Diaz's civil rights claim did not arise until the disciplinary conviction was found invalid. Edwards v. Balisok, 520 U.S. 641, ----, 117 S.Ct. 1584, 1587, 137 L.Ed.2d 906 (1997). See also Heck v. Humphrey, 512 U.S. 477, 489, 114 S.Ct. 2364, 129 L.Ed.2d 383 (1994). At the point when Diaz filed his § 1983 action, it was premature. See Del Raine v. Carlson, 826 F.2d 698, 701 (7th Cir.1987) ("The source of the mistake is in the dual nature of many prisoner suits, including this one. Suppose ...that a state prisoner wants (1) to be released from custody because the custody violates his federal constitutional rights and (2) to receive damages for the time he has spent in this illegal custody. The first part of the suit would be a suit for habeas corpus under 28 U.S.C. § 2254.... The second part of the suit would be a tort suit under ... 42 U.S.C. § 1983."). The prematurity is no longer an objection, however, since our decision in No. 94-1136 invalidated the disciplinary conviction. As a result, we proceed to review what occurred in the district court after the decision in No. 94-1136 was announced, when the district court once again converted the case and permitted it to proceed as a civil rights suit.

The case must be remanded because the district court did not rule on the damages claim. The district court, without making an explicit ruling, addressed the merits of some of the issues raised in Diaz's summary judgment motion and other pro se filings, but ignored the damages issue. The district court simply noted in its summary judgment decision that although "the only issue raised by Mr. Diaz in his complaint is one challenging" the availability of witnesses, he raised several other procedural due process issues in his motion for summary judgment, and he "alleges that he has suffered prejudice and damages by virtue of the due process violations" found in No. 94-1136. Without further comment, the court then went on to address the merits of all the claims listed in the summary judgment motion--except for the damages claim. The damages claim must be resolved. As a result, we must reverse and remand the case to permit further proceedings. Cf. Del Raine, 826 F.2d at 701 (in prior appeal, we "remanded the case with directions that the district court consider Del Raine's request for expungement and damages").

In regard to the merits of the procedural due process claim that Diaz was unfairly denied the opportunity to present several witnesses, we found in No. 94-1136 that there could be no finding of a constitutional violation, because Diaz had waived the issue by agreeing to go ahead with the hearing absent the witnesses. Defendants argued in the district court that our ruling in No. 94-1136 precludes, under either the doctrine of collateral estoppel or res judicata, the due process claim raised in the civil rights case.
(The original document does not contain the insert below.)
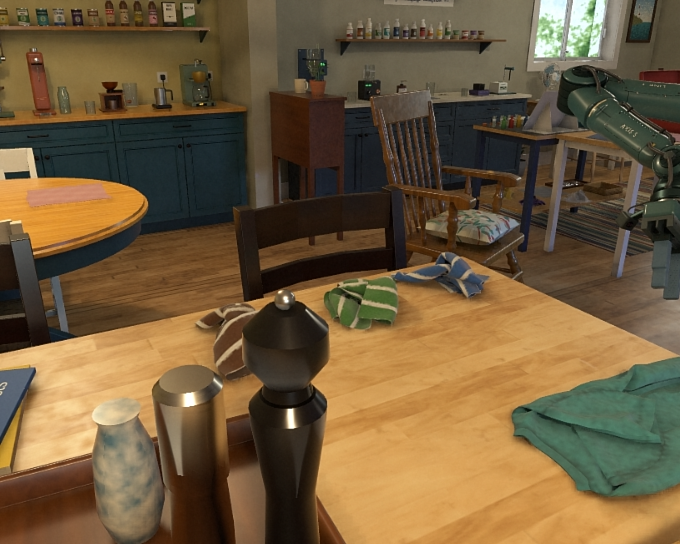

The district court found (and the defendants agree) that our finding with regard to the witnesses claim was probably "dicta," since the basis of our reversal was insufficiency of the evidence. The district court found "very compelling" an argument that our finding in No. 94-1136, coupled with the district court's decision in the habeas corpus case, "creates a sort of final judgment," but found that it "ha[d] trouble 'hanging its hat' on such an argument." It concluded that there was no prior final judgment on the merits, and thus no preclusive effect to our decision.

Our conclusion in that appeal that no constitutional violation could be found from the refusal to permit these witnesses was not dicta, and cannot simply be ignored. It was a live issue confronting the court that was decided. Certainly a party who wins a prior judgment can be bound by an adverse finding in that judgment. See generally 18 Wright, Miller and Cooper, Federal Practice and Procedure § 4421 (1981).